Some common indicators of Complex PTSD include:
-
Intense distrust of others
-
Deep self-doubt or distrust of your own intuition
-
Chronic feelings of unsafety
-
Frequent dissociation or “checking out”
-
Expecting worst-case scenarios
-
Difficulty experiencing joy
-
Relationship struggles or patterns of attracting unsafe people
-
Global negativity about yourself, others, or the world
-
Emotional overwhelm across many areas of life
People with Complex PTSD often feel that every part of life is harder—relationships, work, school, self-care, decision-making, boundaries, and emotional regulation.
Why Early Trauma Often Leads to Re-Traumatization
When trauma happens early, especially in childhood, it can distort your internal sense of safety.
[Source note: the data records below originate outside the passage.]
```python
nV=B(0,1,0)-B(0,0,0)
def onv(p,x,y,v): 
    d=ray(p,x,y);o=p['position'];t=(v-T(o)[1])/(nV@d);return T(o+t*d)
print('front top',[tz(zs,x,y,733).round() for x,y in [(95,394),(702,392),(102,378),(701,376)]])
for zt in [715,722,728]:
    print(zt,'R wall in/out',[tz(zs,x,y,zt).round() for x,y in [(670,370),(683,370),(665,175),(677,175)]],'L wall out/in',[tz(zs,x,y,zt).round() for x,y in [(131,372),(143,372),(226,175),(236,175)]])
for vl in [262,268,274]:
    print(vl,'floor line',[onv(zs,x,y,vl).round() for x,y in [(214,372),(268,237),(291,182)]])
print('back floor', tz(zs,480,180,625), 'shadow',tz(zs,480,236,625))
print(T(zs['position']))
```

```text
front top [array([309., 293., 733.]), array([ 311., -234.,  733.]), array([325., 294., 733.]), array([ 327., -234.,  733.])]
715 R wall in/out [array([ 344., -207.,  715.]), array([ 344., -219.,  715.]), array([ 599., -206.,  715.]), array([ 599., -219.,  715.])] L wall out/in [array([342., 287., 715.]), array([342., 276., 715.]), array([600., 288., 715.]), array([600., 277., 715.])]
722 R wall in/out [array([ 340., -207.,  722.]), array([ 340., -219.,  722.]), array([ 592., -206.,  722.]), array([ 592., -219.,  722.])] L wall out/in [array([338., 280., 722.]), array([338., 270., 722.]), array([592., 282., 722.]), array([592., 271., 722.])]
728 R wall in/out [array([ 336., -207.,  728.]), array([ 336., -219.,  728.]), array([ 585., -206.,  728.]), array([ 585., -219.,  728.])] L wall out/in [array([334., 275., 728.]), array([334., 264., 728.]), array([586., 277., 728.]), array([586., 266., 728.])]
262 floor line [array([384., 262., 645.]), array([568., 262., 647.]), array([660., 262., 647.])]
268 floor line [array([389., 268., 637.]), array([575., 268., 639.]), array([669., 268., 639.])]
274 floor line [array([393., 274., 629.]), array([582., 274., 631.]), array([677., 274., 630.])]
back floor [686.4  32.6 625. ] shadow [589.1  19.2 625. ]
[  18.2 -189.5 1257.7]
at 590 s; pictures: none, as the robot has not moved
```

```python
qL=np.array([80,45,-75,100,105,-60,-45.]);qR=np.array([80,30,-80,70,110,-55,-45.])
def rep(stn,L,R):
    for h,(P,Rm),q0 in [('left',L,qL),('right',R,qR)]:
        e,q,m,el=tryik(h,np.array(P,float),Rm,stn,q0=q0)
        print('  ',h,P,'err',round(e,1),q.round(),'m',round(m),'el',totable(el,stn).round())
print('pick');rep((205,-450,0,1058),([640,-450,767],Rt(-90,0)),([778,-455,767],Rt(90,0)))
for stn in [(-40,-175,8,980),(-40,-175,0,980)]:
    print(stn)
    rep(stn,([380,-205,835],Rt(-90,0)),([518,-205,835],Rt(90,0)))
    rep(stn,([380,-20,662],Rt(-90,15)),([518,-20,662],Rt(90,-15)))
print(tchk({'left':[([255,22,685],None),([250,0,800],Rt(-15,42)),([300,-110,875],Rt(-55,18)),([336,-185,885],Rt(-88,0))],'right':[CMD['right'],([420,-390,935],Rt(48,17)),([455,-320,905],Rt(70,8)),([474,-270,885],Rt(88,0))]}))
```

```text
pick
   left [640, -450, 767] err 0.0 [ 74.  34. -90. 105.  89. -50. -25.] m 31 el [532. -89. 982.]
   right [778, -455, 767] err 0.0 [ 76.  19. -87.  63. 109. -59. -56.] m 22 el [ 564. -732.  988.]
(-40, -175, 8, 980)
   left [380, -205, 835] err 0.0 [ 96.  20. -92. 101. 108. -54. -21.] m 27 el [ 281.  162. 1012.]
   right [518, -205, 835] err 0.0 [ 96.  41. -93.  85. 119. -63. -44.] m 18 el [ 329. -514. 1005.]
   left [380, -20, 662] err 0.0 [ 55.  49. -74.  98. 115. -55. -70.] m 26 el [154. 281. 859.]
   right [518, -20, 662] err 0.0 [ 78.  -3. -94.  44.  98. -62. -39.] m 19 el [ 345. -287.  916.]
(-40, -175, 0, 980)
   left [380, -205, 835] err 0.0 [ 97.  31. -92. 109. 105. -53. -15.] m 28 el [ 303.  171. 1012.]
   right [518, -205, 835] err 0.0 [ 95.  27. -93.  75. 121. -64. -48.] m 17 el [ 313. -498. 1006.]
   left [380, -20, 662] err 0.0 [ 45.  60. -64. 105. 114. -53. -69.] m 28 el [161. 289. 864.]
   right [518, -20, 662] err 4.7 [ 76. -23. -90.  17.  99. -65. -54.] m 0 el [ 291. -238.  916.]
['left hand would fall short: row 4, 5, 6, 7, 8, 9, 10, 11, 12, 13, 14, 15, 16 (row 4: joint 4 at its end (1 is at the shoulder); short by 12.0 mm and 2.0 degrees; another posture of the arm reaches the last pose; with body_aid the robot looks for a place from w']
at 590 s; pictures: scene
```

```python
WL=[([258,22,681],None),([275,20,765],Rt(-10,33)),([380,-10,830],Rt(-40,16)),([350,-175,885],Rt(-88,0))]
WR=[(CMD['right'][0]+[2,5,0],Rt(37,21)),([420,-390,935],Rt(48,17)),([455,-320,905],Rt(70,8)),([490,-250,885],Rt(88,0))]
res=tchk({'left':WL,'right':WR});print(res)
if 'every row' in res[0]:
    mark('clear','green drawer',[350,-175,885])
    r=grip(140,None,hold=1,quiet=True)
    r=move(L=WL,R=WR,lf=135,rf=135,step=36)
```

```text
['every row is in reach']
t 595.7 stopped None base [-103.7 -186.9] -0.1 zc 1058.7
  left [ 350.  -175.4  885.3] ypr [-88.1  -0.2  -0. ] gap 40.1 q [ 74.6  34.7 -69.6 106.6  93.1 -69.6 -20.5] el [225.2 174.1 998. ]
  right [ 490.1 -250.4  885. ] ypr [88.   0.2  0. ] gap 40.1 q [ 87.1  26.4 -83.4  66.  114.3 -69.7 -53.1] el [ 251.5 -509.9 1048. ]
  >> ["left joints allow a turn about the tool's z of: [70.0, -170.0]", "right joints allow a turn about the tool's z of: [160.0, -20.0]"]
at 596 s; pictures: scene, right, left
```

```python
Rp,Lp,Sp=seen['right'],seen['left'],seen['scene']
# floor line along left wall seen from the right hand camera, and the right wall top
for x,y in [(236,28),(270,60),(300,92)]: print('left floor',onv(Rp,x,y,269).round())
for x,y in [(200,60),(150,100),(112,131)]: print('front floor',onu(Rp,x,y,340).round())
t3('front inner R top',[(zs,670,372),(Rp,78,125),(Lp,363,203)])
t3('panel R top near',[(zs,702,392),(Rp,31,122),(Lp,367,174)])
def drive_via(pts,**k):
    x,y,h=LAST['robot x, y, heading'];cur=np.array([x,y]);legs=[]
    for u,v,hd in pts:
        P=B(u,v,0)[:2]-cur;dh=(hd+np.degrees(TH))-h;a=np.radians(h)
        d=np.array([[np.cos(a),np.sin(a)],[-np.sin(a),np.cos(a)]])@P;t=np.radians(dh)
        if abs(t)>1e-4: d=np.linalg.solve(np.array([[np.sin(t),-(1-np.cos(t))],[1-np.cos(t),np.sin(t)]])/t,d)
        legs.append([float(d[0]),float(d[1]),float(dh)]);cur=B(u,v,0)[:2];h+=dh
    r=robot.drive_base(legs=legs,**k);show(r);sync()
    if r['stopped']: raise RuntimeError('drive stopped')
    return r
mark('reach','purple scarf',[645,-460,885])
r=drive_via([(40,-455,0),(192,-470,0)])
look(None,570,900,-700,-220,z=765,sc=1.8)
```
For example:
-
A child who experienced sexual abuse may grow up perceiving unsafe behaviors as “normal.”
-
A child who lived with emotional abuse may later tolerate unhealthy or narcissistic abuse in relationships.
-
Someone raised in chronic stress may feel strangely “at home” around chaos.
The body recognizes familiarity. Without trauma-informed care and healing, people may unintentionally walk back into environments that replicate earlier wounds.
Complex PTSD and Other Diagnoses
Complex PTSD symptoms can overlap with:
-
Borderline Personality Disorder
-
Bipolar Disorder
-
Anxiety disorders
-
Depression
-
Relationship trauma patterns
-
Features that develop from long-term emotional abuse or narcissistic abuse
This is why accurate assessment and trauma-informed treatment matter.
Healing Is Absolutely Possible
As a trauma therapist trained in EMDR therapy, somatic trauma therapy, and mindfulness-based approaches, I help clients across Westlake Village, Thousand Oaks, Agoura Hills, Calabasas, Ventura, Los Angeles, and the broader California community explore the root of their symptoms—not just the surface-level behaviors.
Understanding the distinction between PTSD and Complex PTSD allows us to map the right path toward healing. Whether you’re navigating emotional abuse, sexual abuse, relationship trauma, or long-term attachment wounds, you deserve support that honors the complexity of your experiences.
Complex PTSD does not have to be “complex”—it’s a story that can be rewritten.